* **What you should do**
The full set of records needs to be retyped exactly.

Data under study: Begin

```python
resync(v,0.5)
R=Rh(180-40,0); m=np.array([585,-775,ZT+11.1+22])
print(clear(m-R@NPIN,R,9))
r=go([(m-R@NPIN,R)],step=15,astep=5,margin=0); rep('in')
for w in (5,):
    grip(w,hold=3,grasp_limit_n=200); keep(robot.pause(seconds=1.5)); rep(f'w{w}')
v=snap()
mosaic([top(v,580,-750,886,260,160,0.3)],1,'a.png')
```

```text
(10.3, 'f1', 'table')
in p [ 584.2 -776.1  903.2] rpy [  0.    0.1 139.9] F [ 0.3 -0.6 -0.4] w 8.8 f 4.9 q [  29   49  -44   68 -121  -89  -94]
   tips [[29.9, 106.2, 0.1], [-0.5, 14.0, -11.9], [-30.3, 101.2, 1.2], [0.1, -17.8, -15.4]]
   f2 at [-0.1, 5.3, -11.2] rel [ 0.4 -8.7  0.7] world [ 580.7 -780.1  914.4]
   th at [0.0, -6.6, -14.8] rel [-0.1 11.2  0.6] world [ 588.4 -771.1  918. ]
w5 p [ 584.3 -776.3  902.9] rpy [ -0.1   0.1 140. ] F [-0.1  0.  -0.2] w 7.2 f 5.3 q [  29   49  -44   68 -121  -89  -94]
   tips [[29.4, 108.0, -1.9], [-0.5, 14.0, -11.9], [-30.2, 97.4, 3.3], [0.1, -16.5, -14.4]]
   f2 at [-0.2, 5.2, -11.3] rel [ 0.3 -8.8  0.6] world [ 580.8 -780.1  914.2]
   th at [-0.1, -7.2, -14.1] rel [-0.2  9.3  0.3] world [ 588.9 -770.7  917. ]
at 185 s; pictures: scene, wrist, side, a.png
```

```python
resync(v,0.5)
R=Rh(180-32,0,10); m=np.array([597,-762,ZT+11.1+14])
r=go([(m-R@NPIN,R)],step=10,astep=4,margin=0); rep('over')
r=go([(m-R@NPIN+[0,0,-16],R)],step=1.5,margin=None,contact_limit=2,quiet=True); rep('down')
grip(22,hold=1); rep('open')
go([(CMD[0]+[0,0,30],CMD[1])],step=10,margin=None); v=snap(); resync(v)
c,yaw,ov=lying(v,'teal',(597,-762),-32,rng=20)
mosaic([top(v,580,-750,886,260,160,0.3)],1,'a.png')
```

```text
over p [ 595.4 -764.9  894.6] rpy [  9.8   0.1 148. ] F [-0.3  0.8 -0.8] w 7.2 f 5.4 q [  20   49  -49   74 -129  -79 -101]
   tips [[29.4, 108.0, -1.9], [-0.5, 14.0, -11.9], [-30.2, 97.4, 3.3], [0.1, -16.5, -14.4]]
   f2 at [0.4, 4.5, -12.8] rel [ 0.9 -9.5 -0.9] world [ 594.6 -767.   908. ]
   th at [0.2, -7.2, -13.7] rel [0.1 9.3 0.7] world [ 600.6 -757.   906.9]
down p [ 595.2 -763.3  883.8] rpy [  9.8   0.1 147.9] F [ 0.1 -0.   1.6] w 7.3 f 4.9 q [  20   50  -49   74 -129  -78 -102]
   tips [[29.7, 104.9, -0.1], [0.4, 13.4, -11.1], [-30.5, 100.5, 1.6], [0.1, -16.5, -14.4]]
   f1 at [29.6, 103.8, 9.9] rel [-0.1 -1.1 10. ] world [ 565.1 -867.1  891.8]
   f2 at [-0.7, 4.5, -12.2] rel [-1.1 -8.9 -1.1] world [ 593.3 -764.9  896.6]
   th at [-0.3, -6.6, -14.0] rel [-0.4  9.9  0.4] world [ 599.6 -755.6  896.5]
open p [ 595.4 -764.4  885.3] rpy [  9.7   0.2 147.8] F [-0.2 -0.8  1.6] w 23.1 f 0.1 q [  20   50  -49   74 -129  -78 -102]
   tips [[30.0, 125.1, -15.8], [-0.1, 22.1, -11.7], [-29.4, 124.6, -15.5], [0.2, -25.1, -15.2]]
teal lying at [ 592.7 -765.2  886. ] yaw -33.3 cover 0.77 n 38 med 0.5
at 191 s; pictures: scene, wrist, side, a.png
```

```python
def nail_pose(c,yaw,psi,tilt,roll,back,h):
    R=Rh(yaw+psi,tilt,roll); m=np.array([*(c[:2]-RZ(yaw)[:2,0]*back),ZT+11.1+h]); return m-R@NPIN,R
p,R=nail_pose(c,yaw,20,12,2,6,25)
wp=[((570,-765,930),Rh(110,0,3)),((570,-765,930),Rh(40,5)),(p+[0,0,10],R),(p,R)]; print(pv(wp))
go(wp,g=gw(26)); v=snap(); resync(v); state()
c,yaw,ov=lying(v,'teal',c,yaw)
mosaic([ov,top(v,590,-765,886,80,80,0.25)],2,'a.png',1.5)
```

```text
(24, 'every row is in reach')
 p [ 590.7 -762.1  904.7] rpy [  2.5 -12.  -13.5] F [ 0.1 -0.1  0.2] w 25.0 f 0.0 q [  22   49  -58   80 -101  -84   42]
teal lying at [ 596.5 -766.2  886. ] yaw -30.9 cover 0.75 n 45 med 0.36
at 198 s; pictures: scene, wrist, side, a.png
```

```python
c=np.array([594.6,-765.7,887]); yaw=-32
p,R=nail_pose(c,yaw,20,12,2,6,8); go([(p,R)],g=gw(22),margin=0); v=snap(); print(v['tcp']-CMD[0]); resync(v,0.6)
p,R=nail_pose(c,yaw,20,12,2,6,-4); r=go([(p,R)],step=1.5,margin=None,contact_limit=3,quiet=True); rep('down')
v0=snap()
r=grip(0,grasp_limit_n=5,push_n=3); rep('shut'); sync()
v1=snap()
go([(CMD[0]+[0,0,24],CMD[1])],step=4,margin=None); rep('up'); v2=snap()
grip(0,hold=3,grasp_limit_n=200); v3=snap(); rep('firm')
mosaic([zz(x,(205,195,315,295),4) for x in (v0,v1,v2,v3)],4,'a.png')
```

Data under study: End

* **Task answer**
```python
resync(v,0.5)
R=Rh(180-40,0); m=np.array([585,-775,ZT+11.1+22])
print(clear(m-R@NPIN,R,9))
r=go([(m-R@NPIN,R)],step=15,astep=5,margin=0); rep('in')
for w in (5,):
    grip(w,hold=3,grasp_limit_n=200); keep(robot.pause(seconds=1.5)); rep(f'w{w}')
v=snap()
mosaic([top(v,580,-750,886,260,160,0.3)],1,'a.png')
```

```text
(10.3, 'f1', 'table')
in p [ 584.2 -776.1  903.2] rpy [  0.    0.1 139.9] F [ 0.3 -0.6 -0.4] w 8.8 f 4.9 q [  29   49  -44   68 -121  -89  -94]
   tips [[29.9, 106.2, 0.1], [-0.5, 14.0, -11.9], [-30.3, 101.2, 1.2], [0.1, -17.8, -15.4]]
   f2 at [-0.1, 5.3, -11.2] rel [ 0.4 -8.7  0.7] world [ 580.7 -780.1  914.4]
   th at [0.0, -6.6, -14.8] rel [-0.1 11.2  0.6] world [ 588.4 -771.1  918. ]
w5 p [ 584.3 -776.3  902.9] rpy [ -0.1   0.1 140. ] F [-0.1  0.  -0.2] w 7.2 f 5.3 q [  29   49  -44   68 -121  -89  -94]
   tips [[29.4, 108.0, -1.9], [-0.5, 14.0, -11.9], [-30.2, 97.4, 3.3], [0.1, -16.5, -14.4]]
   f2 at [-0.2, 5.2, -11.3] rel [ 0.3 -8.8  0.6] world [ 580.8 -780.1  914.2]
   th at [-0.1, -7.2, -14.1] rel [-0.2  9.3  0.3] world [ 588.9 -770.7  917. ]
at 185 s; pictures: scene, wrist, side, a.png
```

```python
resync(v,0.5)
R=Rh(180-32,0,10); m=np.array([597,-762,ZT+11.1+14])
r=go([(m-R@NPIN,R)],step=10,astep=4,margin=0); rep('over')
r=go([(m-R@NPIN+[0,0,-16],R)],step=1.5,margin=None,contact_limit=2,quiet=True); rep('down')
grip(22,hold=1); rep('open')
go([(CMD[0]+[0,0,30],CMD[1])],step=10,margin=None); v=snap(); resync(v)
c,yaw,ov=lying(v,'teal',(597,-762),-32,rng=20)
mosaic([top(v,580,-750,886,260,160,0.3)],1,'a.png')
```

```text
over p [ 595.4 -764.9  894.6] rpy [  9.8   0.1 148. ] F [-0.3  0.8 -0.8] w 7.2 f 5.4 q [  20   49  -49   74 -129  -79 -101]
   tips [[29.4, 108.0, -1.9], [-0.5, 14.0, -11.9], [-30.2, 97.4, 3.3], [0.1, -16.5, -14.4]]
   f2 at [0.4, 4.5, -12.8] rel [ 0.9 -9.5 -0.9] world [ 594.6 -767.   908. ]
   th at [0.2, -7.2, -13.7] rel [0.1 9.3 0.7] world [ 600.6 -757.   906.9]
down p [ 595.2 -763.3  883.8] rpy [  9.8   0.1 147.9] F [ 0.1 -0.   1.6] w 7.3 f 4.9 q [  20   50  -49   74 -129  -78 -102]
   tips [[29.7, 104.9, -0.1], [0.4, 13.4, -11.1], [-30.5, 100.5, 1.6], [0.1, -16.5, -14.4]]
   f1 at [29.6, 103.8, 9.9] rel [-0.1 -1.1 10. ] world [ 565.1 -867.1  891.8]
   f2 at [-0.7, 4.5, -12.2] rel [-1.1 -8.9 -1.1] world [ 593.3 -764.9  896.6]
   th at [-0.3, -6.6, -14.0] rel [-0.4  9.9  0.4] world [ 599.6 -755.6  896.5]
open p [ 595.4 -764.4  885.3] rpy [  9.7   0.2 147.8] F [-0.2 -0.8  1.6] w 23.1 f 0.1 q [  20   50  -49   74 -129  -78 -102]
   tips [[30.0, 125.1, -15.8], [-0.1, 22.1, -11.7], [-29.4, 124.6, -15.5], [0.2, -25.1, -15.2]]
teal lying at [ 592.7 -765.2  886. ] yaw -33.3 cover 0.77 n 38 med 0.5
at 191 s; pictures: scene, wrist, side, a.png
```

```python
def nail_pose(c,yaw,psi,tilt,roll,back,h):
    R=Rh(yaw+psi,tilt,roll); m=np.array([*(c[:2]-RZ(yaw)[:2,0]*back),ZT+11.1+h]); return m-R@NPIN,R
p,R=nail_pose(c,yaw,20,12,2,6,25)
wp=[((570,-765,930),Rh(110,0,3)),((570,-765,930),Rh(40,5)),(p+[0,0,10],R),(p,R)]; print(pv(wp))
go(wp,g=gw(26)); v=snap(); resync(v); state()
c,yaw,ov=lying(v,'teal',c,yaw)
mosaic([ov,top(v,590,-765,886,80,80,0.25)],2,'a.png',1.5)
```

```text
(24, 'every row is in reach')
 p [ 590.7 -762.1  904.7] rpy [  2.5 -12.  -13.5] F [ 0.1 -0.1  0.2] w 25.0 f 0.0 q [  22   49  -58   80 -101  -84   42]
teal lying at [ 596.5 -766.2  886. ] yaw -30.9 cover 0.75 n 45 med 0.36
at 198 s; pictures: scene, wrist, side, a.png
```

```python
c=np.array([594.6,-765.7,887]); yaw=-32
p,R=nail_pose(c,yaw,20,12,2,6,8); go([(p,R)],g=gw(22),margin=0); v=snap(); print(v['tcp']-CMD[0]); resync(v,0.6)
p,R=nail_pose(c,yaw,20,12,2,6,-4); r=go([(p,R)],step=1.5,margin=None,contact_limit=3,quiet=True); rep('down')
v0=snap()
r=grip(0,grasp_limit_n=5,push_n=3); rep('shut'); sync()
v1=snap()
go([(CMD[0]+[0,0,24],CMD[1])],step=4,margin=None); rep('up'); v2=snap()
grip(0,hold=3,grasp_limit_n=200); v3=snap(); rep('firm')
mosaic([zz(x,(205,195,315,295),4) for x in (v0,v1,v2,v3)],4,'a.png')
```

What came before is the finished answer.